Zofia&Sasza pisze:mirka_t pisze:MariaD.
"Dyzio miałby szansę" = "Być może gdyby trafił do domu tymczasowego z 1-2 kotami to dieta byłaby możliwa".
Mam rozumieć, że według Ciebie i dalia diata w przypaku Dyzia równa się życie?
Czyli skoro dieta nie wyleczyłaby jego nerek, to nie miało sensu jej stosować?

Ciekawa logika.
Dieta leczy kota z mocznicy? Ciekawa logika.
Jeszcze ciekawsza jest, że brak diety w tym przypadku jest wpominany jako kluczowy choć osoby wypominające znają wyniki sekcji a mianowicie:
mirka_t pisze:...Sekcja wykazała przewlekłą niewydolność nerek z ich stłuszczeniem. Kora nerek była całkiem zatarta.

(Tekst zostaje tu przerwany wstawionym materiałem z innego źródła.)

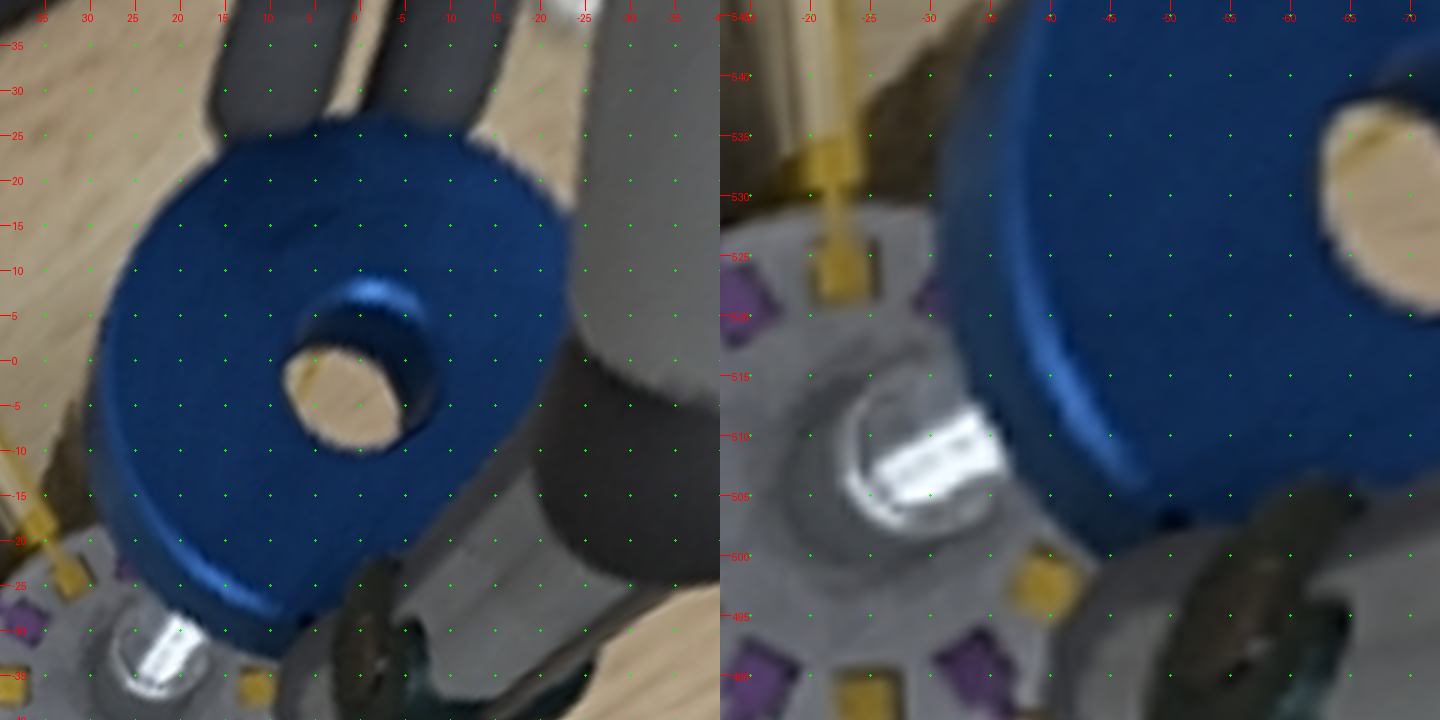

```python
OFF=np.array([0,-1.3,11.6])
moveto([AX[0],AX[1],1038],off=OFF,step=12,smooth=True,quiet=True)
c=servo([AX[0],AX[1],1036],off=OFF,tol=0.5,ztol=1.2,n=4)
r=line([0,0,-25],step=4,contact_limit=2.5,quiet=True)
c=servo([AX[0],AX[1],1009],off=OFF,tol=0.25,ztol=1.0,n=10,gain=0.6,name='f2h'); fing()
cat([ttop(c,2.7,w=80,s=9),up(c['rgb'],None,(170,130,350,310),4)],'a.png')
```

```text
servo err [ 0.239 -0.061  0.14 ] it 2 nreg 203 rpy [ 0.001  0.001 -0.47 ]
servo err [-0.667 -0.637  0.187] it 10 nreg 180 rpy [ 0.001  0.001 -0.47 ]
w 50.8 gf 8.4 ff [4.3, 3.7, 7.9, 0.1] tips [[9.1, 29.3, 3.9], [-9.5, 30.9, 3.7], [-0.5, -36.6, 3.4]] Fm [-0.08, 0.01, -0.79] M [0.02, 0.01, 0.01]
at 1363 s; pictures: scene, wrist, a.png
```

Wątrobą również była już nieciekawa. Na trzustce były małe guzki.
Do tego Dyzio miał autoagresywną chorobę oczu.
Zarzuty trzeba udowodnić, więc przedstawcie mi kota, który ma takie same zmiany jakie miał Dyzio a żyje od dłuższego czasu dzięki diecie. Bez namacalnego dowodu, że taki kot może żyć i to dzięki diecie oskarżenia są bezpodstawne a wręcz kłamliwe.